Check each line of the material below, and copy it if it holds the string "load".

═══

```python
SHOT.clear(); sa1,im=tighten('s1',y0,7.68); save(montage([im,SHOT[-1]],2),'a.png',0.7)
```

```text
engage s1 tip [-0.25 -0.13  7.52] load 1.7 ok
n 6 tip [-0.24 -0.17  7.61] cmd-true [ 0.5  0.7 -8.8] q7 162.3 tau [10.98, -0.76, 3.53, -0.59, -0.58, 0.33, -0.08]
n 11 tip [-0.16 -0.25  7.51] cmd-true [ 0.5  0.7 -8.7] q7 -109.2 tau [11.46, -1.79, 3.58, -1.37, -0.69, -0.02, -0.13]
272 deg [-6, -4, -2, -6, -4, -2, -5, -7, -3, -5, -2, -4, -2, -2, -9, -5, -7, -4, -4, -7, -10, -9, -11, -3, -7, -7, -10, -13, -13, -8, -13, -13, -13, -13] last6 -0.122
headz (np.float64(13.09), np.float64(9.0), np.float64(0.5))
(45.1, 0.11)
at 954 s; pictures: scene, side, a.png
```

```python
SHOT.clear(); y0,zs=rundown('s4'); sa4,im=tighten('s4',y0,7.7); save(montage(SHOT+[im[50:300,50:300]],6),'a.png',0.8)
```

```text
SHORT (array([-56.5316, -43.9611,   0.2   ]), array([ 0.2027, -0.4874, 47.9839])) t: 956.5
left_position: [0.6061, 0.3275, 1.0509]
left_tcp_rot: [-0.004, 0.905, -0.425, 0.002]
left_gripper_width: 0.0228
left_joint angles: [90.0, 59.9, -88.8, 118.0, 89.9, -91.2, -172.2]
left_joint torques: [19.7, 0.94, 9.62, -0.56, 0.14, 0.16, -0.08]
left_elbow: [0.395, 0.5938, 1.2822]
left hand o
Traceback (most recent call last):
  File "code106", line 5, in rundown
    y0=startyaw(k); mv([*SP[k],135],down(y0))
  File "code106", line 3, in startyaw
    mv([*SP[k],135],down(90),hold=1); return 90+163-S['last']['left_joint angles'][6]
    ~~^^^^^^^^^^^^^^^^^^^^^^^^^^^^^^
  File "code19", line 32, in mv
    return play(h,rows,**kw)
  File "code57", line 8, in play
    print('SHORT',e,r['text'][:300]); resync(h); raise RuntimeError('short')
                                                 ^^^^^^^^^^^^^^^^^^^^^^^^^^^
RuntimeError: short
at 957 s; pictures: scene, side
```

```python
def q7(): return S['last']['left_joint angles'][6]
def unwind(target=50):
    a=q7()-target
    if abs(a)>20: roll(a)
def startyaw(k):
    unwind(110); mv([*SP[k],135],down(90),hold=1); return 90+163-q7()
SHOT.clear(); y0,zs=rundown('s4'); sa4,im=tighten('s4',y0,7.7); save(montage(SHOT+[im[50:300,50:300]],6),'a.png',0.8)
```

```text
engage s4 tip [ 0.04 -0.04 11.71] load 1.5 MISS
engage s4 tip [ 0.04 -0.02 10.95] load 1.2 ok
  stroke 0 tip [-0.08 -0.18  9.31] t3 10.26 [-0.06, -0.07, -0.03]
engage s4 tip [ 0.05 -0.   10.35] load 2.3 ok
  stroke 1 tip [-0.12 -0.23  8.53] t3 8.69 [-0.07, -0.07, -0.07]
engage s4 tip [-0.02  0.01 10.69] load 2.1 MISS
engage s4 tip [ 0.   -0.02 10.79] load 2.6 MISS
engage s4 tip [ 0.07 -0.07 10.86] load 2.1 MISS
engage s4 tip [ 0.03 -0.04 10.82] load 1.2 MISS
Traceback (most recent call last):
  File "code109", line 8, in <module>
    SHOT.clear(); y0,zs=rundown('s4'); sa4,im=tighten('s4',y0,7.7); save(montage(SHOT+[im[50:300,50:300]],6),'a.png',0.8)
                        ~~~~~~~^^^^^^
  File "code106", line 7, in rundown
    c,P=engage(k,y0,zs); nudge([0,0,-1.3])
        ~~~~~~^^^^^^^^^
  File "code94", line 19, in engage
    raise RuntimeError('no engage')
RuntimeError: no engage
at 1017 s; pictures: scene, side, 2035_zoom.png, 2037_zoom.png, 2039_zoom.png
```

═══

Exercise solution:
engage s1 tip [-0.25 -0.13  7.52] load 1.7 ok
engage s4 tip [ 0.04 -0.04 11.71] load 1.5 MISS
engage s4 tip [ 0.04 -0.02 10.95] load 1.2 ok
engage s4 tip [ 0.05 -0.   10.35] load 2.3 ok
engage s4 tip [-0.02  0.01 10.69] load 2.1 MISS
engage s4 tip [ 0.   -0.02 10.79] load 2.6 MISS
engage s4 tip [ 0.07 -0.07 10.86] load 2.1 MISS
engage s4 tip [ 0.03 -0.04 10.82] load 1.2 MISS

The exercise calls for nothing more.